All comments and remarks are either about porn, sex, or the disgusting objectification of the opposite gender. If you're unlucky enough to know someone like this, do yourself a favor and stay away from them.
#9 The classic creepy old dude. This one is a classic. With his old, grandfatherly charm which commands respect and forgiveness for his possible senility, he exploits your kindness by trying to score a touch or an underserving stare at your boobs and behind. Mostly found in dive bars and diners, they're under the illusion women generally fall for the older types. Good news, he won't have much time left to terrorize young women like you.
#10 The “TMI” type. Same as the exhibitionist, these types just don't have any secrets. From unsolicited and detailed stories of their sexual escapades, personal hygiene practices, and unpleasant family matters, these people hang out every detail of their life to dry in the open like everyone cares and finds it interesting.
#11 The trophy collector. How can you tell if they're obsessed with you? Well, if they collect the napkin you used to wipe your mouth from the garbage bin, that can be a dead giveaway. From there the creepy person moves up from collecting your garbage to stealing small personal effects. Just don't let it escalate to where they break into your house in the dead of night to cut a lock of your hair. Let that sink in.
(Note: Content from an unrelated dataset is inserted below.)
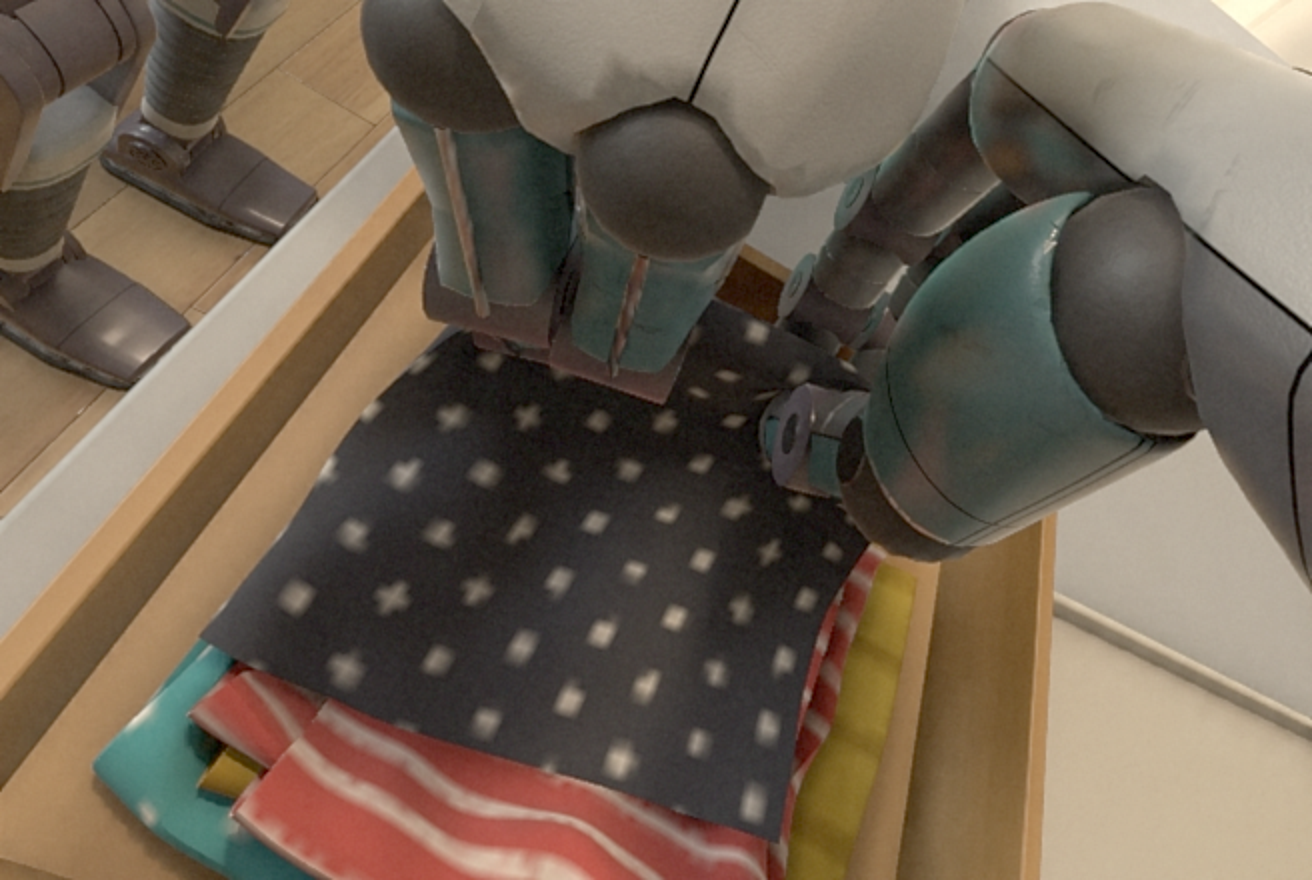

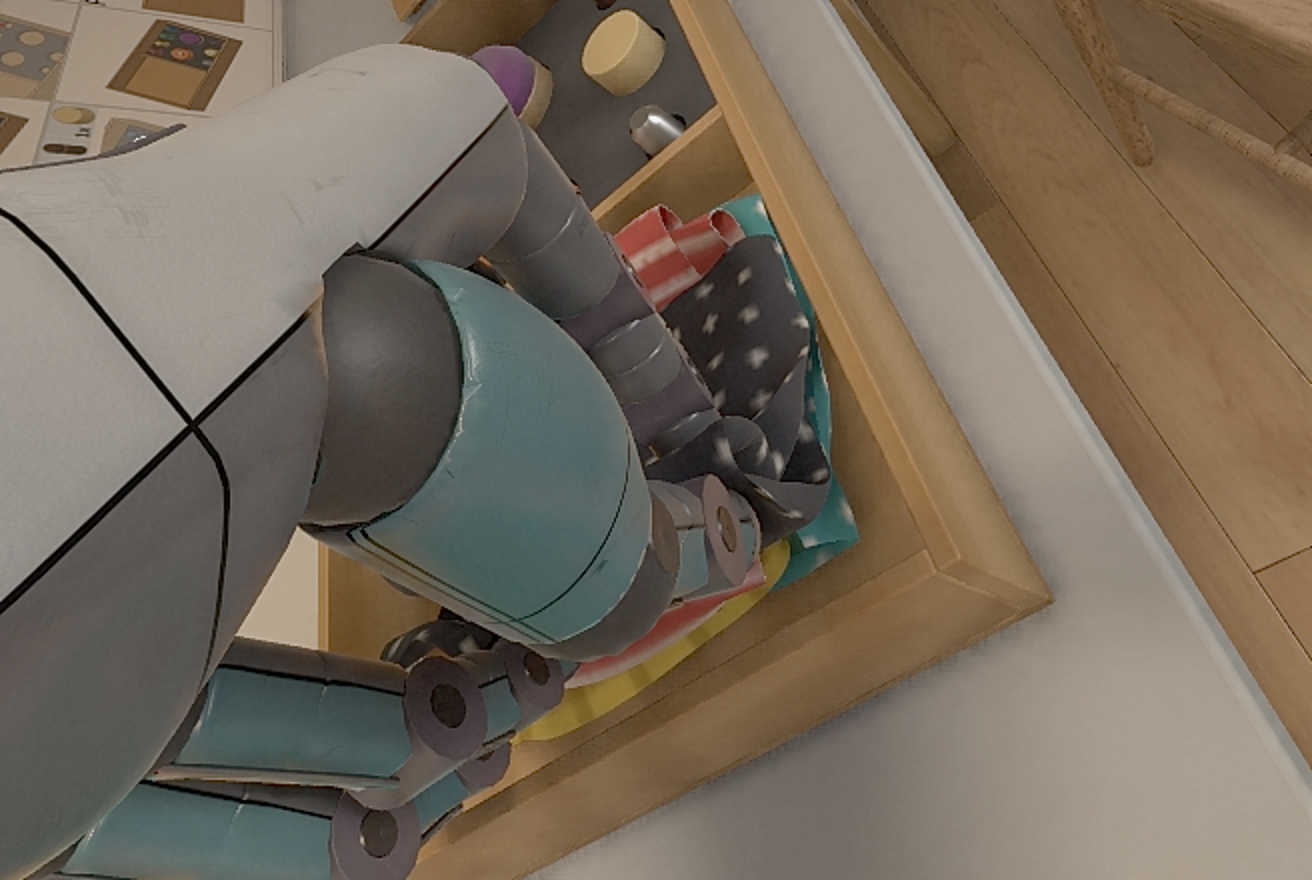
#12 The creepy photographer. They are no spy or a paparazzo but with the skill of one. This type of person knows how to sneak around to take your photo without notice. Normally, you'd be flattered you're treated like a celebrity. But who knows what other private moments the creeper with a camera might be taking in this outright invasion of privacy.
#13 The unsolicited sender of dick pics. If you're in the online dating game, these types are kind of hard to miss. With their manly hubris they think a photo of their not-so-appealing junk is the way to impress you.
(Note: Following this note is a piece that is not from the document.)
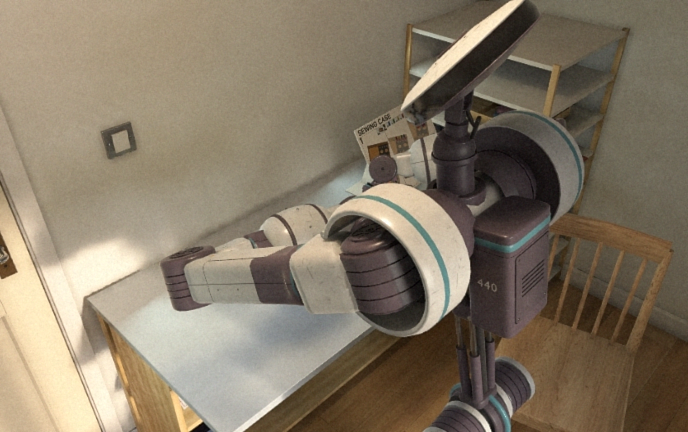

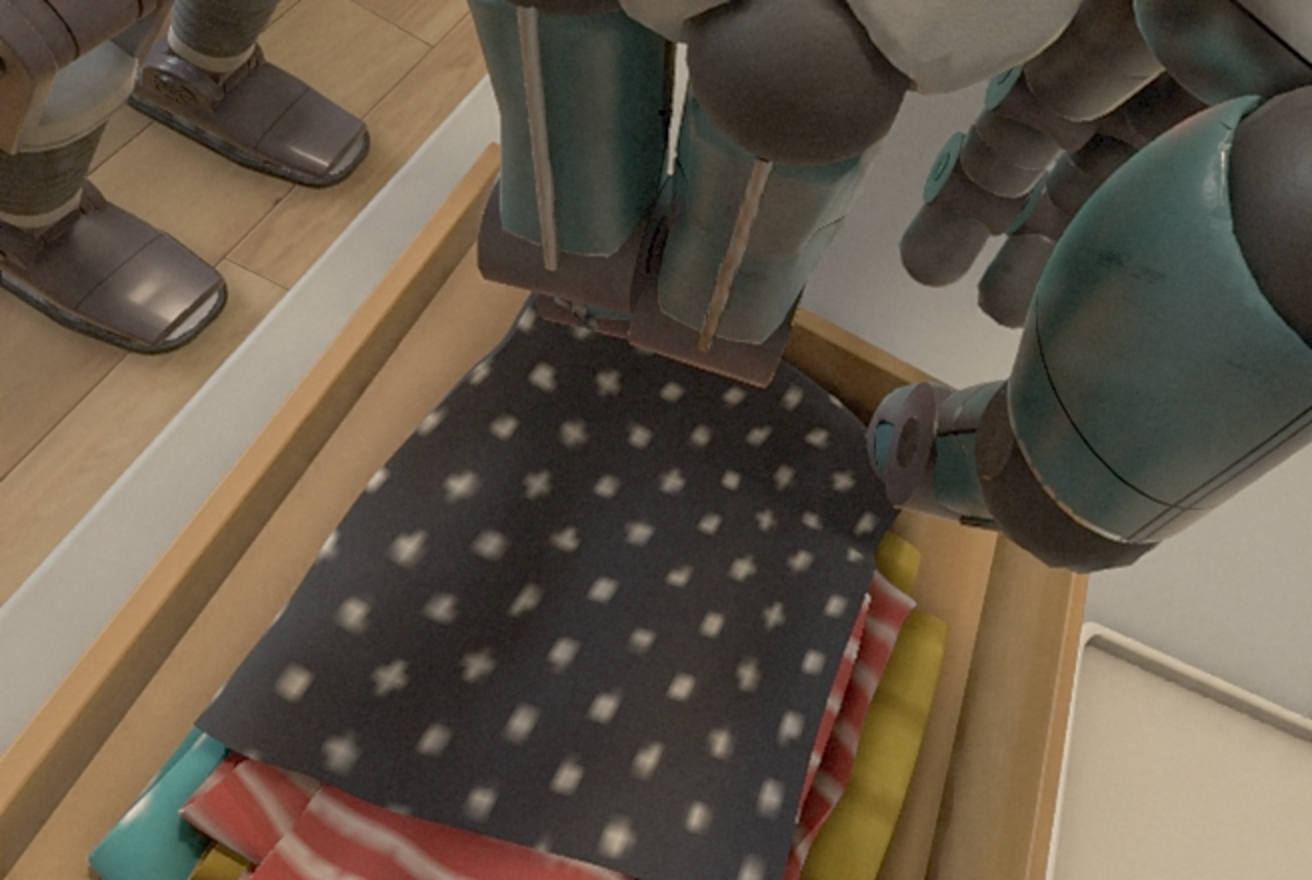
#14 The obsessed romantic. From all the types of creepy people on the list, this type is probably the creepiest and most dangerous. The obsessed romantic adopts all the characteristics of the other creeps. The person may stalk you, invade your privacy, attempt to make unsavory advances, and make a personal shrine decorated by trophies and photos of you taken secretly.
They send you long texts filled with words of admiration late at night, loiter in your social media accounts, and get close with your friends and family members. Sound familiar? Call the police.
People in general have their own quirks that we may find strange but harmless. What's more disturbing is that creepy people can be found anywhere and may take the form of a family member, a friend, or a co-worker.